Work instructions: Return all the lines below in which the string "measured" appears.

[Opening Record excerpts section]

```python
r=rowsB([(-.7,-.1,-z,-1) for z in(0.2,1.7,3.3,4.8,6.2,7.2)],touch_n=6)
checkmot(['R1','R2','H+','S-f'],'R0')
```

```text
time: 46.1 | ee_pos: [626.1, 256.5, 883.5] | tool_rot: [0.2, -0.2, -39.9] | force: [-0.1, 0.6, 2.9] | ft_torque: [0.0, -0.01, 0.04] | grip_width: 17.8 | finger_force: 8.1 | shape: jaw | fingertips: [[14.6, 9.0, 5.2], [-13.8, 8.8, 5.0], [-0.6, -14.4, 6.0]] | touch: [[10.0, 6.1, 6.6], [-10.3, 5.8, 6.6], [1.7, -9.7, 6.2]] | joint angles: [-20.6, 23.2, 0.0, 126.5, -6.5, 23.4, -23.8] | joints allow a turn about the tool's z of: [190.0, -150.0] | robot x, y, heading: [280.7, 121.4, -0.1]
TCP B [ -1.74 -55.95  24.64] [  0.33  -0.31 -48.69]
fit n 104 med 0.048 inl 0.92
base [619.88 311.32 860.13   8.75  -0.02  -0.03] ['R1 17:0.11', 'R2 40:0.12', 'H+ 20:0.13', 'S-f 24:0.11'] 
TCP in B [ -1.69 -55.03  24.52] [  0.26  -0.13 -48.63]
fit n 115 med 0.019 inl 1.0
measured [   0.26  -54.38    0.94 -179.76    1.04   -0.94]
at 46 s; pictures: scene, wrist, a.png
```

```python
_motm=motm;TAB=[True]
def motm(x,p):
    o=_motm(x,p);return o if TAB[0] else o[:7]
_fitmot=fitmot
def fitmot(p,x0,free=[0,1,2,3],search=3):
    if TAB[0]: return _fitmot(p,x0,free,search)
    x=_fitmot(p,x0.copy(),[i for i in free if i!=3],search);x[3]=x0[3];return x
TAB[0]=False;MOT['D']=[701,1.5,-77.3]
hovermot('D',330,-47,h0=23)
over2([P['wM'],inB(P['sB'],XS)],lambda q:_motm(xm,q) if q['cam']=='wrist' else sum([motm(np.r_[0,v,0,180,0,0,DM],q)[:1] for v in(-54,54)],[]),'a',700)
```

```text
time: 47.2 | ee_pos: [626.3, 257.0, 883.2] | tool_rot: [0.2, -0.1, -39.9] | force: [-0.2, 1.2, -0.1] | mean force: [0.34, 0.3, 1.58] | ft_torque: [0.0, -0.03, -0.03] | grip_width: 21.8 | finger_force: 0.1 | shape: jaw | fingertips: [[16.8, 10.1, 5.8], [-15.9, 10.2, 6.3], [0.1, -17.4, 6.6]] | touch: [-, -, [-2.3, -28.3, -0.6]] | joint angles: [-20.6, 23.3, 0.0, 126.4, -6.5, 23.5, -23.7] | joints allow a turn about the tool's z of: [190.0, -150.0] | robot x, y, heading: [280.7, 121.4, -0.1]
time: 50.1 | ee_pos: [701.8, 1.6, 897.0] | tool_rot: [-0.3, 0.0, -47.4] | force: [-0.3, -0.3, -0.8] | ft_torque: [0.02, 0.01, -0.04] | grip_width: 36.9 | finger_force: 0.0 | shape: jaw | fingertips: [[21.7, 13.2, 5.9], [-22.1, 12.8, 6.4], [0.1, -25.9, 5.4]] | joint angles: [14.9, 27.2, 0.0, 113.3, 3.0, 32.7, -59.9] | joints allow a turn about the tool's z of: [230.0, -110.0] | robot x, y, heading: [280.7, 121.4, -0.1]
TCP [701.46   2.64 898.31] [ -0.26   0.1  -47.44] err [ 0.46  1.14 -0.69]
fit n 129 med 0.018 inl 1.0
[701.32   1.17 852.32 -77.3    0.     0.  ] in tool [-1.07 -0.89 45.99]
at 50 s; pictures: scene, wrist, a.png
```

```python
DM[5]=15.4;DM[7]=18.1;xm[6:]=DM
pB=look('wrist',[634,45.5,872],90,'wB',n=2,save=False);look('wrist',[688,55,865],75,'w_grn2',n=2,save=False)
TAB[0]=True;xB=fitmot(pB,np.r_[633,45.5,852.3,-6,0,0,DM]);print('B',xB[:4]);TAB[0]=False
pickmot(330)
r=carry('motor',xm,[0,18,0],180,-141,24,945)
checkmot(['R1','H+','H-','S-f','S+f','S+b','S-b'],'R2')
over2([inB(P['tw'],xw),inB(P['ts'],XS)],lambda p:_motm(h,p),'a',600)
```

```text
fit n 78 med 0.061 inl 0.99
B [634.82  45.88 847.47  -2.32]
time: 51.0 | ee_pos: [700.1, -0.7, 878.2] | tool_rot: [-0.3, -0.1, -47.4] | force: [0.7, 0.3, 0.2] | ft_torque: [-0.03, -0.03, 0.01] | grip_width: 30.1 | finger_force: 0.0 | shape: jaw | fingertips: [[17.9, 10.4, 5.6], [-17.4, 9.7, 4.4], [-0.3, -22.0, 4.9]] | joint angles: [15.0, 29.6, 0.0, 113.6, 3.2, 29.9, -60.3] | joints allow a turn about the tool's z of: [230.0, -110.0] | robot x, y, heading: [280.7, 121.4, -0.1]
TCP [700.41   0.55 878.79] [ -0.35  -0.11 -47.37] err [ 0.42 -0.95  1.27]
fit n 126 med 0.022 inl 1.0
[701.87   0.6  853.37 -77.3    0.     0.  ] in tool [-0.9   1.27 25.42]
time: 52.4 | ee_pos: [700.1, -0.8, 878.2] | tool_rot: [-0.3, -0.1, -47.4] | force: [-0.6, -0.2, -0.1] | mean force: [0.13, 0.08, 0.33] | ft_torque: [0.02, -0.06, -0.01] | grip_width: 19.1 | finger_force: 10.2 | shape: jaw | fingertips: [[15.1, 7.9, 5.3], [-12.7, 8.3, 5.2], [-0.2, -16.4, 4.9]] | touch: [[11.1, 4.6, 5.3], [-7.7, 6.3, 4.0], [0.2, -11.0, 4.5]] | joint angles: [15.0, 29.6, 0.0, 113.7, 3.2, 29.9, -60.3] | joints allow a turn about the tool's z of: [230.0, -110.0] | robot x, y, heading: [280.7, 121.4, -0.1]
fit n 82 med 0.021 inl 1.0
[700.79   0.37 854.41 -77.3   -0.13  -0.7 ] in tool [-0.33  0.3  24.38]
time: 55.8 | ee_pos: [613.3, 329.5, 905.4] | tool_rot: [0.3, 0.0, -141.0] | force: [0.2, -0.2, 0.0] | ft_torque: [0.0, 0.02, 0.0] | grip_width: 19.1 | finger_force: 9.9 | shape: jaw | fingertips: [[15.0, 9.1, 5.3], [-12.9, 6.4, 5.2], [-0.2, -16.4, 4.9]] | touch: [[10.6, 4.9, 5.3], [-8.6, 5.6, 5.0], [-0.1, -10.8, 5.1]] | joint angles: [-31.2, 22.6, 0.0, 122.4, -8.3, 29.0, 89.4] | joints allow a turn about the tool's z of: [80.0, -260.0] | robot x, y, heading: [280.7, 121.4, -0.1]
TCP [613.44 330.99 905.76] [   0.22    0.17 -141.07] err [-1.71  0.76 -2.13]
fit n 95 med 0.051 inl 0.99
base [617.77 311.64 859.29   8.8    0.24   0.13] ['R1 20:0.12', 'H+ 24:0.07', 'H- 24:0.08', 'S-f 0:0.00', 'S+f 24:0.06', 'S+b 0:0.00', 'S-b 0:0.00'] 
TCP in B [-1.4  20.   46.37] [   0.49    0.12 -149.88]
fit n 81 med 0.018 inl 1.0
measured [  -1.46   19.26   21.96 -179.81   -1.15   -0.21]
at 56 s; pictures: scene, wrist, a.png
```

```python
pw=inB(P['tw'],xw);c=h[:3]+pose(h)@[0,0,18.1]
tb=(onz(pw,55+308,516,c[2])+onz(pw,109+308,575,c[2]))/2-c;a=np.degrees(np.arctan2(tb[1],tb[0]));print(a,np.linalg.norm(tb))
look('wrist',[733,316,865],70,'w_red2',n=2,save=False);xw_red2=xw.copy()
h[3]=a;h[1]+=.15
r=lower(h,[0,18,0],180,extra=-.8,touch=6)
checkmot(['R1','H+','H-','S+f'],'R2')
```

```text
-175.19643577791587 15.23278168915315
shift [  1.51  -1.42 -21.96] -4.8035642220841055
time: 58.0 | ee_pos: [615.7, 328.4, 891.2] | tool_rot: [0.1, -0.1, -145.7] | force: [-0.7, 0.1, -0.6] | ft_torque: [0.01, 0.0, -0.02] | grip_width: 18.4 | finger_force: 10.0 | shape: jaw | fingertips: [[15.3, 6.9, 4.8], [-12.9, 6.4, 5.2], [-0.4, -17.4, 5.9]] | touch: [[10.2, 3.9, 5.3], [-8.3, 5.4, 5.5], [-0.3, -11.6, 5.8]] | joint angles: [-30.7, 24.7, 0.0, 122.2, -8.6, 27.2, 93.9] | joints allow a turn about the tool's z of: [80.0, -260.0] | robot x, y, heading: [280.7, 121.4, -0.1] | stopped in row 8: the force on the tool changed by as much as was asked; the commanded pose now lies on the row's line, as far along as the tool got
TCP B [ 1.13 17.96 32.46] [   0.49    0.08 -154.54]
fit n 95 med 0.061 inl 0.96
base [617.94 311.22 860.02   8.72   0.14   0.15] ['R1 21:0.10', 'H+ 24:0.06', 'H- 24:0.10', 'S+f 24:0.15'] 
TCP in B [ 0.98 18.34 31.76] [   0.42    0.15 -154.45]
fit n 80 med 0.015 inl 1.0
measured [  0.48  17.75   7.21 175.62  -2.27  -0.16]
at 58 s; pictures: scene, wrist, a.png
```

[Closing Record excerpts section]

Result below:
measured [   0.26  -54.38    0.94 -179.76    1.04   -0.94]
measured [  -1.46   19.26   21.96 -179.81   -1.15   -0.21]
measured [  0.48  17.75   7.21 175.62  -2.27  -0.16]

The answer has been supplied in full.